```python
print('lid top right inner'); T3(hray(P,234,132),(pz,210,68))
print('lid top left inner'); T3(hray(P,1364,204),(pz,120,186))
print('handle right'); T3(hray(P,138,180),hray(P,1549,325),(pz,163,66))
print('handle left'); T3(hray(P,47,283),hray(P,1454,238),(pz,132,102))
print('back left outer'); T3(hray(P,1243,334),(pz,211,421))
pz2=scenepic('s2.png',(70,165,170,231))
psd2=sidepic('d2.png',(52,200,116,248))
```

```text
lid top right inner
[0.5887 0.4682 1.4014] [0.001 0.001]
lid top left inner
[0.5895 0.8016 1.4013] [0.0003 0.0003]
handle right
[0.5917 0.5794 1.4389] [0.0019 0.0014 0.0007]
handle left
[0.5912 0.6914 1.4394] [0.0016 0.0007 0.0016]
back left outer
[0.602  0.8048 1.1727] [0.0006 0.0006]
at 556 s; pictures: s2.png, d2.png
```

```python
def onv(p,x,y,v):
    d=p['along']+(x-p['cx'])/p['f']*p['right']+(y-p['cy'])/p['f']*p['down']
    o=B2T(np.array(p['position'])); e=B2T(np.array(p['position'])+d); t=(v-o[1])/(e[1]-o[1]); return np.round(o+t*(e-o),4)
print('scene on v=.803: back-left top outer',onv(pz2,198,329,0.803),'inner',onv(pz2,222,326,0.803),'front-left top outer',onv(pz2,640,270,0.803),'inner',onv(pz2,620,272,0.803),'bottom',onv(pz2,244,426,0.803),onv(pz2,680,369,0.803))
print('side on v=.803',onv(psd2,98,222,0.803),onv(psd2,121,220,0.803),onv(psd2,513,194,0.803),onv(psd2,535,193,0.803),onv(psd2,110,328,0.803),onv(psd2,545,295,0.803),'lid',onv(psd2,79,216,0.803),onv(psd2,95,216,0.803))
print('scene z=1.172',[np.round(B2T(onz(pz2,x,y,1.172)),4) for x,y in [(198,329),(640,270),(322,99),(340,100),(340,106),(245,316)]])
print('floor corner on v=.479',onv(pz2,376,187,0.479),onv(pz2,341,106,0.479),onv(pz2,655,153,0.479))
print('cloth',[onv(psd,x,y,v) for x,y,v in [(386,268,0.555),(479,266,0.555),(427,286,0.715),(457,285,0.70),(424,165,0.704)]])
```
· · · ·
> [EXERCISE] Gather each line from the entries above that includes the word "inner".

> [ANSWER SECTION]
print('lid top right inner'); T3(hray(P,234,132),(pz,210,68))
print('lid top left inner'); T3(hray(P,1364,204),(pz,120,186))
lid top right inner
lid top left inner
print('scene on v=.803: back-left top outer',onv(pz2,198,329,0.803),'inner',onv(pz2,222,326,0.803),'front-left top outer',onv(pz2,640,270,0.803),'inner',onv(pz2,620,272,0.803),'bottom',onv(pz2,244,426,0.803),onv(pz2,680,369,0.803))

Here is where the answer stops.